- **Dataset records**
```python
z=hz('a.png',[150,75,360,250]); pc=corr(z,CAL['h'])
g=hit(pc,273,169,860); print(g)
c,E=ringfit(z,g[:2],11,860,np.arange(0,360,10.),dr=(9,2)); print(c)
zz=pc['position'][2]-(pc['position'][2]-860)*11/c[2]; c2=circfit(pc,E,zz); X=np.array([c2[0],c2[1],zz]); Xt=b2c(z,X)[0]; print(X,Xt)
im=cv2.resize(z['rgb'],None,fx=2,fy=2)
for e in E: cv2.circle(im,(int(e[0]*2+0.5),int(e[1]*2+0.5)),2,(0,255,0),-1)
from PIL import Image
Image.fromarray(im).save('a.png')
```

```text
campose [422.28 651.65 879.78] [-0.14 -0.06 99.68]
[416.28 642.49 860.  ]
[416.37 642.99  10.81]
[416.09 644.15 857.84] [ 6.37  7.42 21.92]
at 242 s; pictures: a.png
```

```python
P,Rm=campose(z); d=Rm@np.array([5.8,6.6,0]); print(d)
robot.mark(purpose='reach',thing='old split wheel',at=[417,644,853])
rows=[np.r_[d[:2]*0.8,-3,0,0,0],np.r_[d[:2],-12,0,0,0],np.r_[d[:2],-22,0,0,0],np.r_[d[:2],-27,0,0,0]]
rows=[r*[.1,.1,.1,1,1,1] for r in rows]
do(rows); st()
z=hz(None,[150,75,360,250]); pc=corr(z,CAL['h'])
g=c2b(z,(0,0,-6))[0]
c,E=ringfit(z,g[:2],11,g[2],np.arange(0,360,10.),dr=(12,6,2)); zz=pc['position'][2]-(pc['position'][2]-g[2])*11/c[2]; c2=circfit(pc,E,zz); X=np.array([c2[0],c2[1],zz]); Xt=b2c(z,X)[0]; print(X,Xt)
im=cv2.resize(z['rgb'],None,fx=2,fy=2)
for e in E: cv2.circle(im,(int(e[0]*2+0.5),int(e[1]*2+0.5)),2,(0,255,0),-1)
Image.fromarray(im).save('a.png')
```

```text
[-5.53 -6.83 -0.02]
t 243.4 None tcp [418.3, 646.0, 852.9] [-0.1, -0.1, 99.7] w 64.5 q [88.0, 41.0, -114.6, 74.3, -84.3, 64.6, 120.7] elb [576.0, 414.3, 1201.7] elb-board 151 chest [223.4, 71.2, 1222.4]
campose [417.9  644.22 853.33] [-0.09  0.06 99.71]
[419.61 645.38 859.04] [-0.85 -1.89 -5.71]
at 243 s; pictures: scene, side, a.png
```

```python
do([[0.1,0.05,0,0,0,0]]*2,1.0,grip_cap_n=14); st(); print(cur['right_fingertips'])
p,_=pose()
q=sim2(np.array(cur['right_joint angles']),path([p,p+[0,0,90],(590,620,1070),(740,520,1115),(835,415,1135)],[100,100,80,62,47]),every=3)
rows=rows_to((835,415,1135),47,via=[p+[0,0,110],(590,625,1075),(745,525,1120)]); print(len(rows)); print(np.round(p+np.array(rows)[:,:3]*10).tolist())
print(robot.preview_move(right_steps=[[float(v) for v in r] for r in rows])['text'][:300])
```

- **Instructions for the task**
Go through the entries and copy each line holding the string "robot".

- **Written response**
robot.mark(purpose='reach',thing='old split wheel',at=[417,644,853])
print(robot.preview_move(right_steps=[[float(v) for v in r] for r in rows])['text'][:300])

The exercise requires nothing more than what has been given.